On Sat, 27 Oct 2007 10:38:39 -0500
Chris <[EMAIL PROTECTED]> wrote:

> On Sat, 27 Oct 2007 00:12:49 -0400
> "E. J. Cerejo" <[EMAIL PROTECTED]> wrote:
> 
> > Not anymore!  Every time I cvsup my ports tree and I see all of
> > those ports that need to be updated my belly aches and that's
> > because portupgrade doesn't work the way it used to work.  It is
> > not fun any more!  Always an issue, either a port conflicts with
> > another port or it fails all together.  I have forgotten the last
> > time I updated my ports without any issues.  Today scrollkeeper is
> > conflicting with rarian, they install files on the same directory.
> > Go figure.  Those were the days when it used to work.
> 
> This is one of the main reasons users are having a serious look at
> Linux distros like Fedora or some Debian-ish  ones.
>
> I have used (and still do) both flavors of the above and I have to
> tell y, updating the installed apps is as easy as apt-get update ot
> yum update/upgrade.

Of course it is, that's because someone has already done the work,
equivalent to what's in UPDATING, when the packages were built. If you
want to build from source you have to do it yourself. 
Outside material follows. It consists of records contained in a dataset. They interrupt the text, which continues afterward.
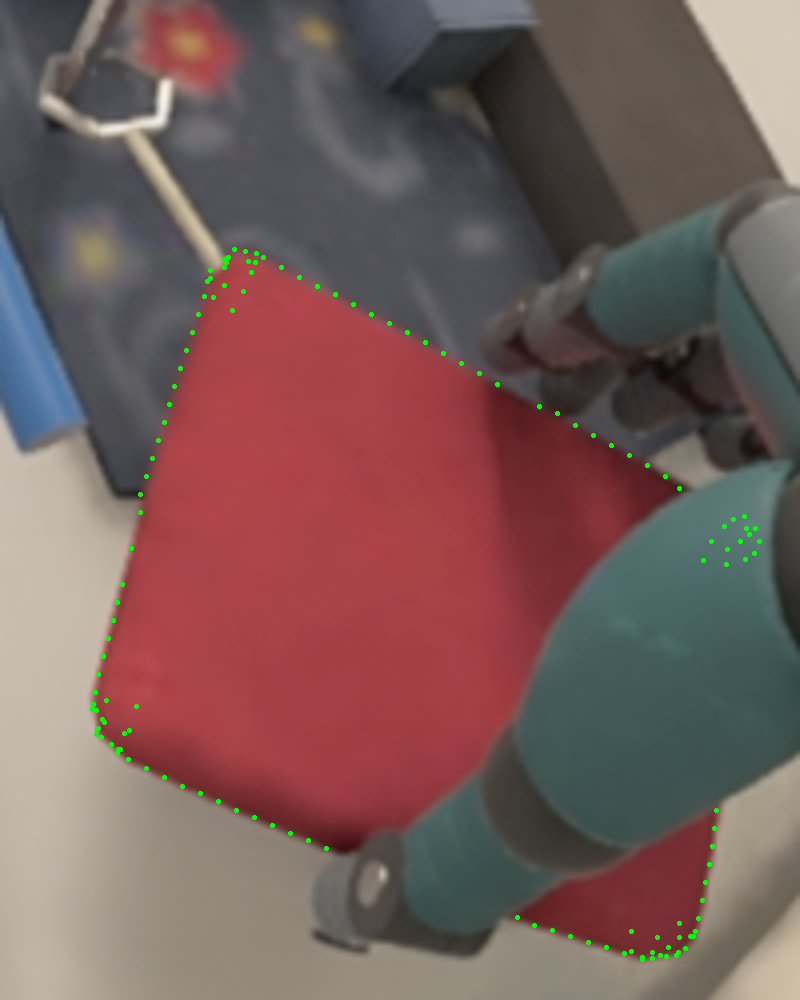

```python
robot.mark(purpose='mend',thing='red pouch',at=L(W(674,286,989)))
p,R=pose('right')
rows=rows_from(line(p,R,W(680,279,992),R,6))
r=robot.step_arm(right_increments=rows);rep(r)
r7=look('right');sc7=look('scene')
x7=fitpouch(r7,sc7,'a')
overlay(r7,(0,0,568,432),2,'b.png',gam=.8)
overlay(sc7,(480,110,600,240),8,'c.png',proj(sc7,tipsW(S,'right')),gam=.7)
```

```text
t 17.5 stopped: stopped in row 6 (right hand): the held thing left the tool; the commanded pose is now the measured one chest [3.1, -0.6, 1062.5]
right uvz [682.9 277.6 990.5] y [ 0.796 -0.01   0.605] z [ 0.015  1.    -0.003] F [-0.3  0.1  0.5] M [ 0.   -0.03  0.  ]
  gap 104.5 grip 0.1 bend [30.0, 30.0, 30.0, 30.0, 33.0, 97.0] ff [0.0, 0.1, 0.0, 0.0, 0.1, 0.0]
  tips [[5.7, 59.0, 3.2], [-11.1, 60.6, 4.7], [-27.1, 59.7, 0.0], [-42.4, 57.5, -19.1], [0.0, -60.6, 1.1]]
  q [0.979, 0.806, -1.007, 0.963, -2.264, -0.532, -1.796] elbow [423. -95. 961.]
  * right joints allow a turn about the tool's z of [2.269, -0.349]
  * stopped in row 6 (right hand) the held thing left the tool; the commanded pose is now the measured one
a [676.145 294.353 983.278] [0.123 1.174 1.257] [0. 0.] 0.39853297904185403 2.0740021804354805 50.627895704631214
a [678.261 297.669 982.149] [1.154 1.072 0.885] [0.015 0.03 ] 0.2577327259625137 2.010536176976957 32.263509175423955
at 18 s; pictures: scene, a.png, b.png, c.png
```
> I used to love spending my Friday nights updating my FreeBSD ports -
> then, as you are finding out - it's just getting tedious.

Sounds like rose-tinted glasses to me. Upgrading Gnome used to involve
running an script in single-user mode, and by the admission of the
authors, even that wasn't reliable. UPDATING is no more complex now
than it was in the past, less so if anything.